O transtorno do pânico é uma condição psicológica que pode ser profundamente debilitante, caracterizada por ataques súbitos de medo intenso que podem ocorrer sem um gatilho aparente.
O transtorno de pânico é um distúrbio de ansiedade caracterizado por ataques de pânico recorrentes e inesperados. Esses ataques são episódios intensos de medo ou desconforto que atingem seu pico em poucos minutos e estão frequentemente acompanhados de uma série de sintomas físicos e emocionais.
No dia a dia, o transtorno de pânico pode causar uma deterioração na qualidade de vida da pessoa, uma vez que o medo de ter novos ataques pode levar a comportamentos de evitação e isolamento.
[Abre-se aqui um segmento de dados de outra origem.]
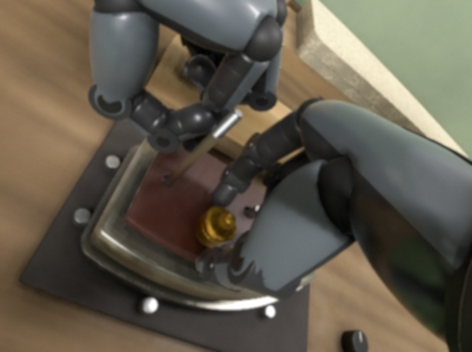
Sintomas do transtorno do pânico
Os sintomas do transtorno do pânico variam de pessoa para pessoa, mas, geralmente, incluem uma combinação dos seguintes:
- Ataques de pânico repentinos: Episódios de medo intenso que surgem abruptamente e atingem o pico em minutos. Esses ataques são acompanhados por uma sensação de perigo iminente e um desejo intenso de escapar da situação.
- Sintomas físicos: Durante um ataque de pânico, indivíduos podem experimentar palpitações, suor, tremores, sensações de falta de ar, dor ou desconforto no peito, náusea, tontura, sensação de formigamento e calafrios ou mesmo ondas de calor.
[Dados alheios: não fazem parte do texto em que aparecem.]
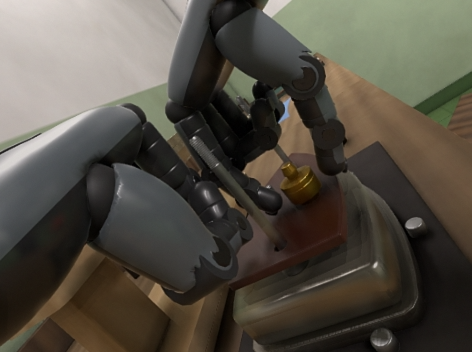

- Medo de perder o controle ou “enlouquecer”: Este é um medo comum durante os ataques de pânico.
- Evitação: Tendência a evitar lugares ou situações onde ataques de pânico ocorreram no passado.
Diagnóstico
O diagnóstico do transtorno do pânico é geralmente feito por um psicólogo através de uma avaliação clínica detalhada, que inclui o histórico médico do paciente, uma discussão sobre os sintomas e, às vezes, exames para descartar outras condições médicas.
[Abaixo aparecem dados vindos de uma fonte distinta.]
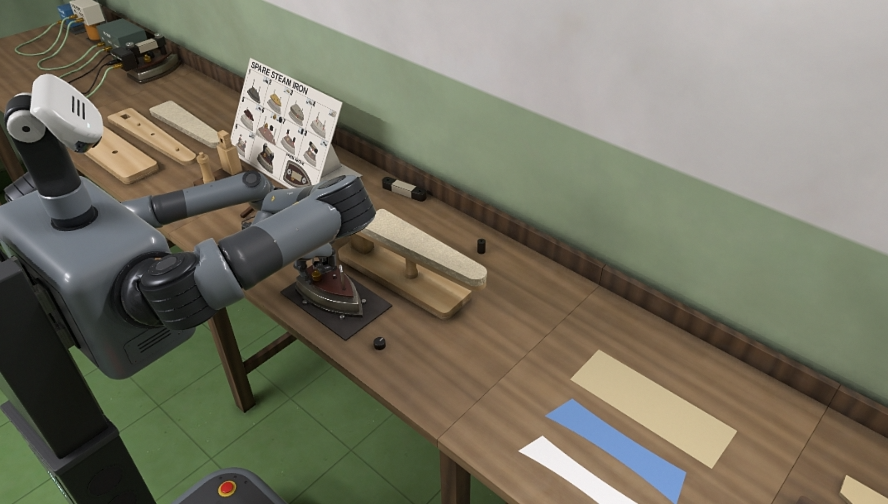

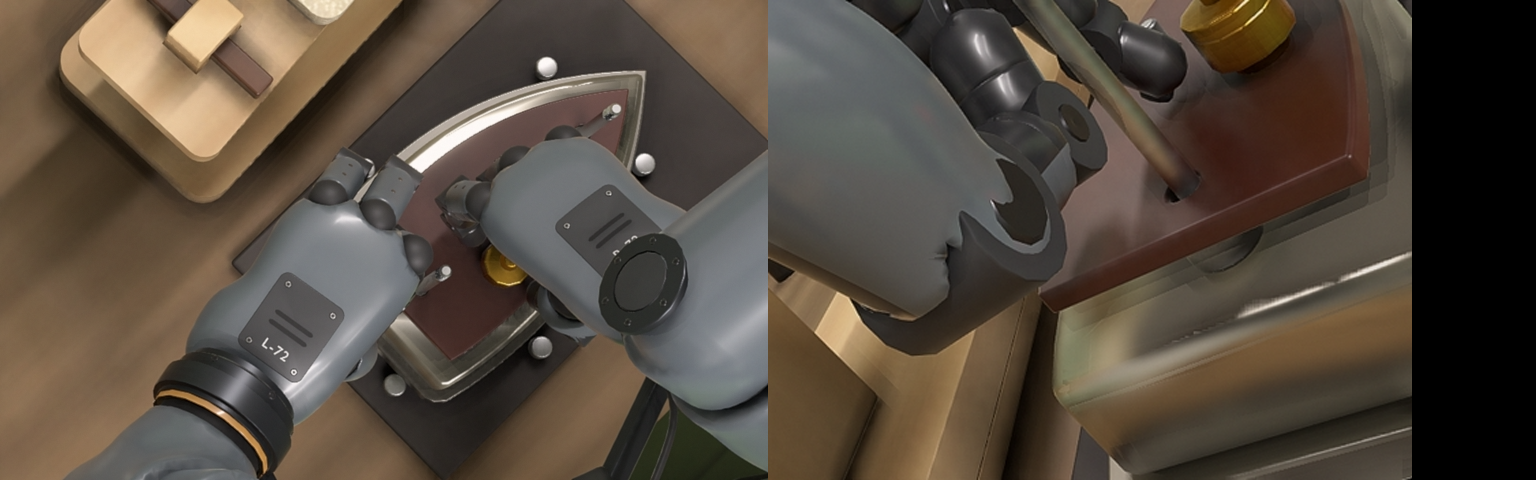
Além disso, os critérios diagnósticos, conforme o DSM-5 (Manual Diagnóstico e Estatístico de Transtornos Mentais), incluem ataques de pânico recorrentes e inesperados e uma preocupação persistente com esses ataques.
Já o tratamento pode ser feito por meio de um conjunto de medidas, como:
- Terapia Cognitivo-Comportamental (TCC): Esta é considerada uma das abordagens mais eficazes para o tratamento do transtorno do pânico. A TCC ajuda os pacientes a entender os padrões de pensamento que contribuem para os ataques de pânico e a desenvolver estratégias para enfrentar e reduzir esses episódios.
- Medicação: Em alguns casos mais graves, medicamentos como antidepressivos e ansiolíticos podem ser prescritos para ajudar a controlar os sintomas. É crucial que esses medicamentos sejam administrados sob estrita supervisão médica e que, mesmo assim, o paciente continue com o seu tratamento por meio da TCC para ter efeitos positivos de longo prazo e mais duradouros.
- Técnicas de relaxamento e mindfulness: Estratégias como a respiração profunda, relaxamento muscular progressivo e mindfulness podem ser extremamente úteis para gerenciar a ansiedade associada ao transtorno do pânico.
- Suporte: Educar os pacientes sobre o transtorno e envolver suporte de amigos e familiares é essencial para um tratamento eficaz. Grupos de apoio também podem oferecer um espaço para compartilhar experiências e estratégias de enfrentamento.
Embora o transtorno do pânico possa ser uma condição assustadora e isolante, é importante lembrar que ele é totalmente tratável. Com as estratégias certas e o suporte psicológico, indivíduos podem recuperar o controle de suas vidas e experimentar um alívio significativo dos sintomas.